Lemon Twist Cookies ___

Lemon Twist Cookies


For the Cookies:

  • 3.5 cups 00 or all purpose flour
  • 1.5 teaspoon baking powder
  • 2 large eggs, plus one for egg wash
  • 0.75 cups granulated sugar, plus more for sprinkling on top
  • 6 tablespoons olive oil
  • 3 lemons, zest and juice


In a mixing bowl whisk together the flour and baking powder. Set aside.

In another mixing bowl combine the eggs, sugar, oil, zest and juice. Beat with an electric mixer on medium-high speed until frothy. Lower the speed to low and add in the flour a little at a time until a dough forms.

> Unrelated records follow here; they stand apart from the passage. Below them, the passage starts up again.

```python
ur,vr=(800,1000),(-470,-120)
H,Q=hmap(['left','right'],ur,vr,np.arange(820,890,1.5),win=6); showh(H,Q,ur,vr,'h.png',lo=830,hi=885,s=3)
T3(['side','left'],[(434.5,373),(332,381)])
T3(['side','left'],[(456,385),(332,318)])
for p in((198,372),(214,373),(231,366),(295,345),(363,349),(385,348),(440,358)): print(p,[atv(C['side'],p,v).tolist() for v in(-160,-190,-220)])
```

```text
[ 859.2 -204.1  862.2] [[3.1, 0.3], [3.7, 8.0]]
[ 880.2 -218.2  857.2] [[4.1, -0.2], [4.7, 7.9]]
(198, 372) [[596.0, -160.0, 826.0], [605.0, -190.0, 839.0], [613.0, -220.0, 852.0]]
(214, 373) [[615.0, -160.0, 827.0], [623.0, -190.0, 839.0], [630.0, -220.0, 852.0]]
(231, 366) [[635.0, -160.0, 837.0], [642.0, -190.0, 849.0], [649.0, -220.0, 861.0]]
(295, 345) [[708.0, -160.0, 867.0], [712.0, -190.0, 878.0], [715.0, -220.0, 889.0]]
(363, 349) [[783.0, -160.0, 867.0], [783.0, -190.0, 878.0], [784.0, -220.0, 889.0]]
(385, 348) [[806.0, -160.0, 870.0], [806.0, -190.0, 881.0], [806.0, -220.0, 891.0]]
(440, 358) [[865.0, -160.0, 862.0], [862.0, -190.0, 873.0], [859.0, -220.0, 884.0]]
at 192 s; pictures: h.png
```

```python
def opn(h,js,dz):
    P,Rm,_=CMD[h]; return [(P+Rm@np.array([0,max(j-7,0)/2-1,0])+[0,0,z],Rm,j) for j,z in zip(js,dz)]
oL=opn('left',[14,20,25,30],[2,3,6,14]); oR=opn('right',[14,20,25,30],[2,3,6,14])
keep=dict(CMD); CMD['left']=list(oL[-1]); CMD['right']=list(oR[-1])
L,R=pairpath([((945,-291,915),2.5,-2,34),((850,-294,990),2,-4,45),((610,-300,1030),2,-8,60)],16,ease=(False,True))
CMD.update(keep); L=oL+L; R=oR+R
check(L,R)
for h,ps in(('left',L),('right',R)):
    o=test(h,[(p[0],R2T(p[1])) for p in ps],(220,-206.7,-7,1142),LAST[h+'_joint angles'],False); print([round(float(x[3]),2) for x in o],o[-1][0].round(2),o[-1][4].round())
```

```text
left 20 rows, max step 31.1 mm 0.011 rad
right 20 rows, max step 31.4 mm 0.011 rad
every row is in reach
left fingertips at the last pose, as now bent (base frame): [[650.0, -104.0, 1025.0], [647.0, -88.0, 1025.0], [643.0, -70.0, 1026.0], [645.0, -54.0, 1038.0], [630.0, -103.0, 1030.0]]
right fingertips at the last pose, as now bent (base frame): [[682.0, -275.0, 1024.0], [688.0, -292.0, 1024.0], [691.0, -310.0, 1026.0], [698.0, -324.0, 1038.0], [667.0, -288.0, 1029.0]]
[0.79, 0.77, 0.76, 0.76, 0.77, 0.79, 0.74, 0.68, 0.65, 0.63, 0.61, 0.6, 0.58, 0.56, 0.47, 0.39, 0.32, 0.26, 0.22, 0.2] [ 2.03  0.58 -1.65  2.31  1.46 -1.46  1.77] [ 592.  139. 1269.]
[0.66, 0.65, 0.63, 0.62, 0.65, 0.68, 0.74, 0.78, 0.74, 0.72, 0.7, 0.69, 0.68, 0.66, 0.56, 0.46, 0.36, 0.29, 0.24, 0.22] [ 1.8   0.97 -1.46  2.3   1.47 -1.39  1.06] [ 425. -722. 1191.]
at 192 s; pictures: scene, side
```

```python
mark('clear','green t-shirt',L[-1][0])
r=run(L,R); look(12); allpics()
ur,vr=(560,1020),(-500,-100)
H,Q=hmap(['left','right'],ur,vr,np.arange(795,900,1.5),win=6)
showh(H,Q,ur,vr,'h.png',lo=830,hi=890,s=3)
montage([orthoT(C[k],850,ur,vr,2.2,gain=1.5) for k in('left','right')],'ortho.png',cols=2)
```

Cover and refrigerate for 1 hour.

Preheat the oven to 375 degrees.

Line 2 13x18 inch Baking Sheets with aluminum foil or parchment paper and spray them with baking spray.
*as an alternative to baking spray you can dip the bottom of each cookie into flour before placing it on the baking sheet so they do not stick.

On a lightly floured work surface take a chunk of dough and roll it into a rope about 1 inch thick and about 8 inches long.

Fold the rope in half and twist twice. Lay each cookie about 1 inch apart on the prepared baking sheet.

In a bowl, beat the remaining egg with a fork and brush each cookie with the egg wash. Sprinkle each cookie with sugar and bake for 15-18 minutes or until the bottoms are nicely browned.